Modacı Selma Çilek Çiftçi: Kışın en karanlık günlerinde bile gözlük alıp takarım

Moda Tasarımcısı Selma Çilek Çiftçi, 2021'in trendleri ve kendi tarzı ile açıklamalarda bulundu. Hem kendi işini yürüten hem de anne olan Çiftçi, ''Kışın en karanlık günlerinde bile gözlük alıp takarım. Bu yaz, neon renklere özellikle de pembeye çok rağbet var.'' dedi. İşte genç tasarımcıdan moda ve annelik üzerine tavsiyeler...

Modayı en çok tasarımcılardan takip ediyorsanız bu haberimiz tam size göre. Ürettiği parçalarla adından söz ettiren Moda Tasarımcısı Selma Çilek Çiftçi, 2021'in trendleri hakkında ipucu verdi.

Alem Dergisi'ne açıklamalarda bulunan Selma Çilek Çiftçi, hem anneliğin getirdiği yenilikleri hem de iş hayatını anlattı.

Gardırobundaki parçaların çoğu kendi tasarımın olmalı.

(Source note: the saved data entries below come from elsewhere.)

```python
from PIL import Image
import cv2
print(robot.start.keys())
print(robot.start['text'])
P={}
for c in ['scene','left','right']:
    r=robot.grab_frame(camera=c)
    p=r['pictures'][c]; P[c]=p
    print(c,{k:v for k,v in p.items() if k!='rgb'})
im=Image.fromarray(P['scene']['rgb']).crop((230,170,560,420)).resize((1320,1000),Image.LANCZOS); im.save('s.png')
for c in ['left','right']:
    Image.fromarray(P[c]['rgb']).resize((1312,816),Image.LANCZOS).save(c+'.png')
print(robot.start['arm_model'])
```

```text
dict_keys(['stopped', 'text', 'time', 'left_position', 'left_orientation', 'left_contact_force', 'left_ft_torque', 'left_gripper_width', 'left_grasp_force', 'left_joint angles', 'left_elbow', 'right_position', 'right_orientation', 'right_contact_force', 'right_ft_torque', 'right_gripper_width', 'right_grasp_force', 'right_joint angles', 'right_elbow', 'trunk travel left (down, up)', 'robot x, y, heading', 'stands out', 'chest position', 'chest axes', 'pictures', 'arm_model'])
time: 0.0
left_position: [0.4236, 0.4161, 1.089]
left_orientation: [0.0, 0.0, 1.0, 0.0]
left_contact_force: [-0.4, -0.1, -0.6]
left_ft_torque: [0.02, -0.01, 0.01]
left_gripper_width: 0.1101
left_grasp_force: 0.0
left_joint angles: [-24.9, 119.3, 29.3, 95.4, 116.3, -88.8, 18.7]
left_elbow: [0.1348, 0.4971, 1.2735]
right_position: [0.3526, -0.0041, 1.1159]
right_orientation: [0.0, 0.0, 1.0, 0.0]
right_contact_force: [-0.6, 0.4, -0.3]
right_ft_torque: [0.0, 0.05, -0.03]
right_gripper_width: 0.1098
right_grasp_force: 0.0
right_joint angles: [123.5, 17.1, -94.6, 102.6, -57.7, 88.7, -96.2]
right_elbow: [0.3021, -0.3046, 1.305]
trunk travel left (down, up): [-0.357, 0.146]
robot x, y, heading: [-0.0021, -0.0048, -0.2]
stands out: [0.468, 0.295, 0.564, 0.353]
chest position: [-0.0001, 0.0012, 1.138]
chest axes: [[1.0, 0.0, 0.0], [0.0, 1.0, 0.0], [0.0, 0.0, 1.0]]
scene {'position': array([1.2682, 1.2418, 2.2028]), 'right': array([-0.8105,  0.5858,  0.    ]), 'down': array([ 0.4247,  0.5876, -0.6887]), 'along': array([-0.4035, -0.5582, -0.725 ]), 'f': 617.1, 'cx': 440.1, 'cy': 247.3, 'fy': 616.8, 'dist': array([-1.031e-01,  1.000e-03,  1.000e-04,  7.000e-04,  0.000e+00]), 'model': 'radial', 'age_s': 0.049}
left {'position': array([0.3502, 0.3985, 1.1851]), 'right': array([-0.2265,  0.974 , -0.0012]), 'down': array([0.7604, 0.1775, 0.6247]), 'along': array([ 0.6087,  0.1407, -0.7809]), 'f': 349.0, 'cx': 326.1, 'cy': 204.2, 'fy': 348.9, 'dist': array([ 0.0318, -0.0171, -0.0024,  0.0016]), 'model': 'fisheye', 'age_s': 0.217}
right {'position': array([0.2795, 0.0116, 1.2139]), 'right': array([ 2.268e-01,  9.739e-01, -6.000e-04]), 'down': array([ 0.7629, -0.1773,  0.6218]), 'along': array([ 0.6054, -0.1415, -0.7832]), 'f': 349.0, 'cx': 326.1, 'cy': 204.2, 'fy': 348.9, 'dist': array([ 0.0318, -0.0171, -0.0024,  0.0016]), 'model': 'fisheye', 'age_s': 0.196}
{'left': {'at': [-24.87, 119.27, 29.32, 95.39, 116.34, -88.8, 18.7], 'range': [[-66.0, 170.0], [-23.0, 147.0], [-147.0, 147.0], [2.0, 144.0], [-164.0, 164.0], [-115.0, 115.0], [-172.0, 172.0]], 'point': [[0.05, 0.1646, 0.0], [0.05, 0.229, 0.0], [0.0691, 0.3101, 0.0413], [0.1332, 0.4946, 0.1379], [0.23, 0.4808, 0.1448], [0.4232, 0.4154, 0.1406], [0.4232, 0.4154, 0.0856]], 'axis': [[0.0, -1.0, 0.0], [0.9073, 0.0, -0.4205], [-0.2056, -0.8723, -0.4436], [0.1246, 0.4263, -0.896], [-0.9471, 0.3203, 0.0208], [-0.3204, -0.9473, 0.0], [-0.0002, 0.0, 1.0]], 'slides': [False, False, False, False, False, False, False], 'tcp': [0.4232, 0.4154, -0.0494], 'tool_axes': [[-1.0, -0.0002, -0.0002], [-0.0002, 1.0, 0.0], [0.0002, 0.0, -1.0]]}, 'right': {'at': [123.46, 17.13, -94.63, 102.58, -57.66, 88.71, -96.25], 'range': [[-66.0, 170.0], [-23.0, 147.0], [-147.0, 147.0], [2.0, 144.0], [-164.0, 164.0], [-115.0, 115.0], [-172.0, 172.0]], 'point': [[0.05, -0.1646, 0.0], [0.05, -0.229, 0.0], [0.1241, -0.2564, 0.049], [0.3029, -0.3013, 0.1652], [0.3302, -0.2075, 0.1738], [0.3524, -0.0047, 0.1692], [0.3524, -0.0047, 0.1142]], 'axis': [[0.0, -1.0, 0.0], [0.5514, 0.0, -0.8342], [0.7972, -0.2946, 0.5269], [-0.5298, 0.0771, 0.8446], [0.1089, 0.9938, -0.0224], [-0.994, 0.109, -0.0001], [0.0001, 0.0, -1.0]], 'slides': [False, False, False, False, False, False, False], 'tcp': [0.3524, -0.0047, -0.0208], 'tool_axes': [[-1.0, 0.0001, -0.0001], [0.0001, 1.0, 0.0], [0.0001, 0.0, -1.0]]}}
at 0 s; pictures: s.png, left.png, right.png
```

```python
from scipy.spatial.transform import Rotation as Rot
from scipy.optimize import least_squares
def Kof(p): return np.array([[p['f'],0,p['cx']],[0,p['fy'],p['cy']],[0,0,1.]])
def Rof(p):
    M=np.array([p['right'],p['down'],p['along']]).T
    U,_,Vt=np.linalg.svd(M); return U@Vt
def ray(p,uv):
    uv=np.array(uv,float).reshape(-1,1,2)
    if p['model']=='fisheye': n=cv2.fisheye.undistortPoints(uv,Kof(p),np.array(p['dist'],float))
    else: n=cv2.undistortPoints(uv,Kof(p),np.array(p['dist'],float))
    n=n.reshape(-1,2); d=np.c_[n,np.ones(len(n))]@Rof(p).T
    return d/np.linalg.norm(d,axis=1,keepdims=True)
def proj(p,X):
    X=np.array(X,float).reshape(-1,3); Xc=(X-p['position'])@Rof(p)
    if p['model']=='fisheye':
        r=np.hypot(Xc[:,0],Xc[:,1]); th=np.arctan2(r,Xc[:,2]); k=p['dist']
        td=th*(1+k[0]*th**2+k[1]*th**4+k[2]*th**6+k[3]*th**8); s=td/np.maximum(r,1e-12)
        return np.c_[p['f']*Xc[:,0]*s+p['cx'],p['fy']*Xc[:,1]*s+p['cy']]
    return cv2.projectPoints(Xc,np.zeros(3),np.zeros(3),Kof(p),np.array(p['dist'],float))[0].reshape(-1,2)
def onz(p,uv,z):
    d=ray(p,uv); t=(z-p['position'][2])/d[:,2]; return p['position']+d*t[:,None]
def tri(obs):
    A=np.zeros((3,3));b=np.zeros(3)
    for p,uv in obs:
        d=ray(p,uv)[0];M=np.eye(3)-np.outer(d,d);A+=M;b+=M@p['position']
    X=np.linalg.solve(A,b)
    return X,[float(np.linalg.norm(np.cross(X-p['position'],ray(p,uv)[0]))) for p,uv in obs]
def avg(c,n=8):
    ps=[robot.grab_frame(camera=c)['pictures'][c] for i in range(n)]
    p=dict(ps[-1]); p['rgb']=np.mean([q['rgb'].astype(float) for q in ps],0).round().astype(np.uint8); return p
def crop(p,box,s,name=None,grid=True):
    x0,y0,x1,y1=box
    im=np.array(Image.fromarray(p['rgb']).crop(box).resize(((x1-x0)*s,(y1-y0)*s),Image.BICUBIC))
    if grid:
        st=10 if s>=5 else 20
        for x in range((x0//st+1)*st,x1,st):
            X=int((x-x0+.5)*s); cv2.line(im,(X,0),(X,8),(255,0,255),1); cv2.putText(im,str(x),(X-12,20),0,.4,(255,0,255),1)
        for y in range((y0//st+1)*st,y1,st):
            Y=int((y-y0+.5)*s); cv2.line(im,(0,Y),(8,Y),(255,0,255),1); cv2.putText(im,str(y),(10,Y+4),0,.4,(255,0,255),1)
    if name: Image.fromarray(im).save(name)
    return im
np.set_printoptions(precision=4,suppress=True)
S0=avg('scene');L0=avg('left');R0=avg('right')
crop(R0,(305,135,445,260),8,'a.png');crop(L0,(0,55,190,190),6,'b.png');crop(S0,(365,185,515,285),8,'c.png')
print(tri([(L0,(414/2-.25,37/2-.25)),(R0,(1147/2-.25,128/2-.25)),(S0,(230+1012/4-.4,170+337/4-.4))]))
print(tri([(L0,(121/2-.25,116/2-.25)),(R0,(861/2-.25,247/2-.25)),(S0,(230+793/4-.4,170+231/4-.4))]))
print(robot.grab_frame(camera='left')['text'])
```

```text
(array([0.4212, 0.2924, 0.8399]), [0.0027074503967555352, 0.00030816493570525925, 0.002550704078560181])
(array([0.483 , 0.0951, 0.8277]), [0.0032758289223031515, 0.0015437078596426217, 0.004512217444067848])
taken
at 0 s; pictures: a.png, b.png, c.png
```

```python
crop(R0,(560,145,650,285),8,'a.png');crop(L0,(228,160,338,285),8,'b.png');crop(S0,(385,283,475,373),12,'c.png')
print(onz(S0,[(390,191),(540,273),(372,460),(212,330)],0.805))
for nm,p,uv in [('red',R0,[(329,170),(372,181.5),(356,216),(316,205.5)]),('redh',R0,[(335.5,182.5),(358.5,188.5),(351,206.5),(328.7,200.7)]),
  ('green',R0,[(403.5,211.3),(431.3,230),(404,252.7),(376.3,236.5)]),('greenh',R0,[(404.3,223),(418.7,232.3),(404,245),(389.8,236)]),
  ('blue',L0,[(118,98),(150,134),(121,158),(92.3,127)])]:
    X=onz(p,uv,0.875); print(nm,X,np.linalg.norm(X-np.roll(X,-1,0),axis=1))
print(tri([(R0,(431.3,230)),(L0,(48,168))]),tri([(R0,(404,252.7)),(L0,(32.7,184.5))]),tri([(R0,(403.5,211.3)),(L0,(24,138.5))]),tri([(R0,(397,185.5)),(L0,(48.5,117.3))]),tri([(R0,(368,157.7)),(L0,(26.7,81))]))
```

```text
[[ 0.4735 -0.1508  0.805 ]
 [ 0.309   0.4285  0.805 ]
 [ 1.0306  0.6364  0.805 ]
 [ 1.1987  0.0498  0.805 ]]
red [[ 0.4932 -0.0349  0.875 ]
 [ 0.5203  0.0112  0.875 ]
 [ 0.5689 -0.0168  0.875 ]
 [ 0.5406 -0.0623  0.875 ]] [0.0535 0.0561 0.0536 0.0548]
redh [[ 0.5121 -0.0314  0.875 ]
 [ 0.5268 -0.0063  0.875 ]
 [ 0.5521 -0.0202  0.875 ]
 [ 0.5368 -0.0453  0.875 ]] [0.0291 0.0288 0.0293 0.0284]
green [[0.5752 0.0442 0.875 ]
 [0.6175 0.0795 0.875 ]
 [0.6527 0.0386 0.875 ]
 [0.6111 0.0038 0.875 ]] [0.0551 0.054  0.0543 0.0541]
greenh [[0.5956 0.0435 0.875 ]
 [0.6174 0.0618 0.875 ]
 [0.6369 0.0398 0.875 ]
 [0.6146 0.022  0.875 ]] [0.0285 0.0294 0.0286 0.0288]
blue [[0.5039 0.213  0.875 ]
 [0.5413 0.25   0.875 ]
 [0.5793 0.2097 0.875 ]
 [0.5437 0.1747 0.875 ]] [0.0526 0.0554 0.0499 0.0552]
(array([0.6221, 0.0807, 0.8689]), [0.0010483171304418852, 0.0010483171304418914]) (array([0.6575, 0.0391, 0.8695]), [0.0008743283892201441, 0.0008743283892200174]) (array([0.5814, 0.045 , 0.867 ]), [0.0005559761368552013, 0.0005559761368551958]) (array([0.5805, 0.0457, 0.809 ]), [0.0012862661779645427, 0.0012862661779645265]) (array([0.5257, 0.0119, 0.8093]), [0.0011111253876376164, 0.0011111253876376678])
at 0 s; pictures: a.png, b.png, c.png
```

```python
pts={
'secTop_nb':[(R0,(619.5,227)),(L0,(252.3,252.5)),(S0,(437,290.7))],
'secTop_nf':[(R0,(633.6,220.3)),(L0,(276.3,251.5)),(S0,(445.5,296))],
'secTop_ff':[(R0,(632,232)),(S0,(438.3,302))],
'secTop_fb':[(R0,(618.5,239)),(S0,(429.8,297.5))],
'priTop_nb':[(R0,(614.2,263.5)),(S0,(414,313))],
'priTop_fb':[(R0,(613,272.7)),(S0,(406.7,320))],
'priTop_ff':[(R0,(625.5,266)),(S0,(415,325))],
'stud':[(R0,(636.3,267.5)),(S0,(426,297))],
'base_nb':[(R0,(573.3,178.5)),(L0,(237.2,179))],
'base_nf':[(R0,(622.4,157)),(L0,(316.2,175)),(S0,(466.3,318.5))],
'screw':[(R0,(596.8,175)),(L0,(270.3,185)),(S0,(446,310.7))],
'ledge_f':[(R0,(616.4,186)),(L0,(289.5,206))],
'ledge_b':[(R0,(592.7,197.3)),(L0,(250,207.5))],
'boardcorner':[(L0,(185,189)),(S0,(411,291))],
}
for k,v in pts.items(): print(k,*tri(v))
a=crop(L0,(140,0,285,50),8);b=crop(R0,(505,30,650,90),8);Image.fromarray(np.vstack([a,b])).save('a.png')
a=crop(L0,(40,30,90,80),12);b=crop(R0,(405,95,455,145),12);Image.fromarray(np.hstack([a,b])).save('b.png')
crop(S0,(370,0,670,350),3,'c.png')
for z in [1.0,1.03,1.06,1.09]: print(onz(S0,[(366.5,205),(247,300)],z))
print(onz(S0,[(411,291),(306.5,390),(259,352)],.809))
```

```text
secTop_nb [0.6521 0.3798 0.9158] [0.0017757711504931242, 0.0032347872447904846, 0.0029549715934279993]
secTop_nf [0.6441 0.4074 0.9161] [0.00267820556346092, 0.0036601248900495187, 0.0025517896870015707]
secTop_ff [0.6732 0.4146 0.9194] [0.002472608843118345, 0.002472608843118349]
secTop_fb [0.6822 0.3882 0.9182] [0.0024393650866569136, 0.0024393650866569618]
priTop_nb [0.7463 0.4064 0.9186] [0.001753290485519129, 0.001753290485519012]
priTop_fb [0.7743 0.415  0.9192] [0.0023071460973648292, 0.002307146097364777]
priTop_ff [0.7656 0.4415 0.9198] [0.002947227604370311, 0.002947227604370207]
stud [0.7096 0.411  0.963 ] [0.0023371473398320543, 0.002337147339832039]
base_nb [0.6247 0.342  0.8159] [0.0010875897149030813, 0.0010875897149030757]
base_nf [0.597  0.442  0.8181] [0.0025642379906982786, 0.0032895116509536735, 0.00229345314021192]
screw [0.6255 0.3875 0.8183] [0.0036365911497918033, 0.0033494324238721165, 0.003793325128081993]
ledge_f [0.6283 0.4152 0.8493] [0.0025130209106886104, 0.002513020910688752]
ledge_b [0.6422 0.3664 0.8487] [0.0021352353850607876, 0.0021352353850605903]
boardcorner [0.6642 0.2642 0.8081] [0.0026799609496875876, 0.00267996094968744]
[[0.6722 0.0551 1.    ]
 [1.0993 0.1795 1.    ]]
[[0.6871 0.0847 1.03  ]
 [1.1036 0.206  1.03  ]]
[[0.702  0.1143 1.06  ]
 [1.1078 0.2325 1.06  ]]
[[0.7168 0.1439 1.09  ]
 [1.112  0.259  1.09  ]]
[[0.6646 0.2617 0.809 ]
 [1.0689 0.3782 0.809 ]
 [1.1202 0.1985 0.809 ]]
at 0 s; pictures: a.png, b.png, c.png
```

Yüzde 90'ı benim. Jean üretmediğim için denim parçalar, mayolar, eşofman takımlar ve elbette aksesuarları başka markalardan alıyorum. Aksesuarlara özellikle de gözlüklere çok meraklıyım. Kışın en karanlık günlerinde bile gözlük alıp takarım. Bu yaz, neon renklere özellikle de pembeye çok rağbet var. Ben de bu tonlarda küçük çantalar, terlikler ekledim şimdiden dolabıma.

Son görüştüğümüzde dokuz aylık hamileydin. Şimdi 15 aylık bir oğlun var. Nasılmış anne olmak?

Anne olunca bambaşka bir insana dönüştüm. Doğumdan önceki ben ile şu anki ben arasında çok fark var. Annelik, insana inanılmaz bir olgunluk sağlıyor bence. Bakış açım, düşünce tarzım değişti.

Nasıl yetiştiriyorsunuz onu?

Anne-baba olarak görevlerimizi ayrıştırmadık çünkü Sinan da ben de evdeyiz. Ben kendi doğrularıma göre, Sinan da kendi doğrularına göre büyütmeye çalışıyor. Ama zaten doğrularımız kesişiyor. O biraz daha otoriter ben biraz daha yumuşak bir yapıdayım. Satvet benim yumuşak karnım. O da şimdiden bunu fark etti. Hatta istediği şeyleri yaptırmak için kullanıyor bu durumu bile diyebilirim. En önemli şey, Satvet'in merhametli ve iyi kalpli bir yetişkin olması. Bunun için elimizden geleni yapıyoruz. Elbette iyi bir eğitim hayatı olmasını da isterim. Ama bu biraz da onun içinden gelen bir şey. İnşallah kendini geliştirmeyi seven bir çocuk olur.

Sen nasıl bir çocuktun? Ailenle ilişkin nasıldı?

Ben çok huzurlu bir çocukluk geçirdim. Mutlu bir çocuktum. Küçük bir şehirde büyüdüm. Hep bizim sokakta ve bahçede oynadığımızı hatırlıyorum, mahalleden diğer arkadaşlarım ve abim Talha ile birlikte. Abim benim en yakın arkadaşımdı. Kardeşim Zeynep benden sekiz yaş küçük olduğu için onu bebek olarak hatırlıyorum. Çok süslü bir kız çocuğuydum. Bahçede oynamaya çıkarken bile günde üç defa eve girer üstümü değiştirir, takıp takıştırırdım. Annem ve babam hayatım boyunca en büyük destekçilerim oldu, olmaya da devam ediyor. İşimle ilgili her kararımda da babama danışırım. Sonuçta o da kendi emeğiyle büyük bir mobilya şirketi kurdu, bugünlere geldi. Bana çok fikir verir. Lise yıllarımda da çok çalışkandım. Okul birincisiydim. Hep evde test çözerdim. Dershanelere, kurslara giderdim. Sakin bir ergenlik dönemim oldu.

Yoğun bir tempon var. Nasıl planlıyorsun gününü?

Açıkçası doğumdan önce de en çok koktuğum şeylerden biri buydu. Hem işime, hem eşime, hem sevdiklerime, hem kendime, hem oğluma her şeye nasıl yetişeceğim diye düşünüyordum. Evde olmak biraz kolaylaştırdı işimi. Gün içindeki en büyük lüksüm sabah sporum. Sabahları spor yapınca ödevini tamamlamış bir çocuk gibi hissediyorum kendimi. Hem de güne daha enerjik ve zinde başlıyorum. Bir de sabah kahvemi içerken yapılacaklar listemin üzerinden geçmek beni motive ediyor. Özellikle de yaptıklarımın üzerini çizmek.